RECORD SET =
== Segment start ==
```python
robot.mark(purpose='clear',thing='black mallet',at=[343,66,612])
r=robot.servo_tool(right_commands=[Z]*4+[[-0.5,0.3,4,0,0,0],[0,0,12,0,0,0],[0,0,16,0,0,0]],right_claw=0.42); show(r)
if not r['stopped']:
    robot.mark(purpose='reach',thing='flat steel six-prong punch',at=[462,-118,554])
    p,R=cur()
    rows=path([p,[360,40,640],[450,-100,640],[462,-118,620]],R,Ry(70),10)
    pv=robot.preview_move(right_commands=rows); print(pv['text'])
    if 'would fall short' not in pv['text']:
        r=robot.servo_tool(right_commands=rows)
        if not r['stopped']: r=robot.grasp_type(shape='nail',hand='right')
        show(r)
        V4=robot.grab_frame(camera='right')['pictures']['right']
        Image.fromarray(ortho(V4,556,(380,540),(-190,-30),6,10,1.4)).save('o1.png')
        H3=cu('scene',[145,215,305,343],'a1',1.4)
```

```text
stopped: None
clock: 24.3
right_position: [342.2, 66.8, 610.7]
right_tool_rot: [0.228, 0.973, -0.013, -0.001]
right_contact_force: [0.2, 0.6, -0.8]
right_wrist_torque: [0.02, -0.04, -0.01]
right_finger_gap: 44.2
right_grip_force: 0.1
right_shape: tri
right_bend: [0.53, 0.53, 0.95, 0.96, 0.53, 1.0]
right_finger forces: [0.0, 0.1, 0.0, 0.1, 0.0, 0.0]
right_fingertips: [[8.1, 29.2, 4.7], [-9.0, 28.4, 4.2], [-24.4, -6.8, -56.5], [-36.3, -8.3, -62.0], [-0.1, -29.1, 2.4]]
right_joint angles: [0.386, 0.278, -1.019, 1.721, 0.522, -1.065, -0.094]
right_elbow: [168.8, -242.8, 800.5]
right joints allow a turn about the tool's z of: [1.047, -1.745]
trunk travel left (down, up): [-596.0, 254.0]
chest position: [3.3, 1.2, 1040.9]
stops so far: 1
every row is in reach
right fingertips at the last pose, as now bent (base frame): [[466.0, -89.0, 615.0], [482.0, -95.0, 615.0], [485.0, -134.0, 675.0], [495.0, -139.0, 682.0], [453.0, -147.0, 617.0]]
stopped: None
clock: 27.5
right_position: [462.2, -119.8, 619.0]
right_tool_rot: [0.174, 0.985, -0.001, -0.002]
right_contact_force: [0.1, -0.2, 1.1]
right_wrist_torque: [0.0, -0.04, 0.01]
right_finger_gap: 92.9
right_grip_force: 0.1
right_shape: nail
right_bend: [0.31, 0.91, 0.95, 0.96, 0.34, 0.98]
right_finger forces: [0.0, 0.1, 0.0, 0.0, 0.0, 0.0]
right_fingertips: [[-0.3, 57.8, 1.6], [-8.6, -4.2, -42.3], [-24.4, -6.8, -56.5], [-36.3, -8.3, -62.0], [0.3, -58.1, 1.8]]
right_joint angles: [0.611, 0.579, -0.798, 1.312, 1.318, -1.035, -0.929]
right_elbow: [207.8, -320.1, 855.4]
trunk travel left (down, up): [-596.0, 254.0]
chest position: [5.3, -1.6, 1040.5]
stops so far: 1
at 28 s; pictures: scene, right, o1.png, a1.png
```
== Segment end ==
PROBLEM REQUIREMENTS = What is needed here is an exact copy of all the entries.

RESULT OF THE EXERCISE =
```python
robot.mark(purpose='clear',thing='black mallet',at=[343,66,612])
r=robot.servo_tool(right_commands=[Z]*4+[[-0.5,0.3,4,0,0,0],[0,0,12,0,0,0],[0,0,16,0,0,0]],right_claw=0.42); show(r)
if not r['stopped']:
    robot.mark(purpose='reach',thing='flat steel six-prong punch',at=[462,-118,554])
    p,R=cur()
    rows=path([p,[360,40,640],[450,-100,640],[462,-118,620]],R,Ry(70),10)
    pv=robot.preview_move(right_commands=rows); print(pv['text'])
    if 'would fall short' not in pv['text']:
        r=robot.servo_tool(right_commands=rows)
        if not r['stopped']: r=robot.grasp_type(shape='nail',hand='right')
        show(r)
        V4=robot.grab_frame(camera='right')['pictures']['right']
        Image.fromarray(ortho(V4,556,(380,540),(-190,-30),6,10,1.4)).save('o1.png')
        H3=cu('scene',[145,215,305,343],'a1',1.4)
```

```text
stopped: None
clock: 24.3
right_position: [342.2, 66.8, 610.7]
right_tool_rot: [0.228, 0.973, -0.013, -0.001]
right_contact_force: [0.2, 0.6, -0.8]
right_wrist_torque: [0.02, -0.04, -0.01]
right_finger_gap: 44.2
right_grip_force: 0.1
right_shape: tri
right_bend: [0.53, 0.53, 0.95, 0.96, 0.53, 1.0]
right_finger forces: [0.0, 0.1, 0.0, 0.1, 0.0, 0.0]
right_fingertips: [[8.1, 29.2, 4.7], [-9.0, 28.4, 4.2], [-24.4, -6.8, -56.5], [-36.3, -8.3, -62.0], [-0.1, -29.1, 2.4]]
right_joint angles: [0.386, 0.278, -1.019, 1.721, 0.522, -1.065, -0.094]
right_elbow: [168.8, -242.8, 800.5]
right joints allow a turn about the tool's z of: [1.047, -1.745]
trunk travel left (down, up): [-596.0, 254.0]
chest position: [3.3, 1.2, 1040.9]
stops so far: 1
every row is in reach
right fingertips at the last pose, as now bent (base frame): [[466.0, -89.0, 615.0], [482.0, -95.0, 615.0], [485.0, -134.0, 675.0], [495.0, -139.0, 682.0], [453.0, -147.0, 617.0]]
stopped: None
clock: 27.5
right_position: [462.2, -119.8, 619.0]
right_tool_rot: [0.174, 0.985, -0.001, -0.002]
right_contact_force: [0.1, -0.2, 1.1]
right_wrist_torque: [0.0, -0.04, 0.01]
right_finger_gap: 92.9
right_grip_force: 0.1
right_shape: nail
right_bend: [0.31, 0.91, 0.95, 0.96, 0.34, 0.98]
right_finger forces: [0.0, 0.1, 0.0, 0.0, 0.0, 0.0]
right_fingertips: [[-0.3, 57.8, 1.6], [-8.6, -4.2, -42.3], [-24.4, -6.8, -56.5], [-36.3, -8.3, -62.0], [0.3, -58.1, 1.8]]
right_joint angles: [0.611, 0.579, -0.798, 1.312, 1.318, -1.035, -0.929]
right_elbow: [207.8, -320.1, 855.4]
trunk travel left (down, up): [-596.0, 254.0]
chest position: [5.3, -1.6, 1040.5]
stops so far: 1
at 28 s; pictures: scene, right, o1.png, a1.png
```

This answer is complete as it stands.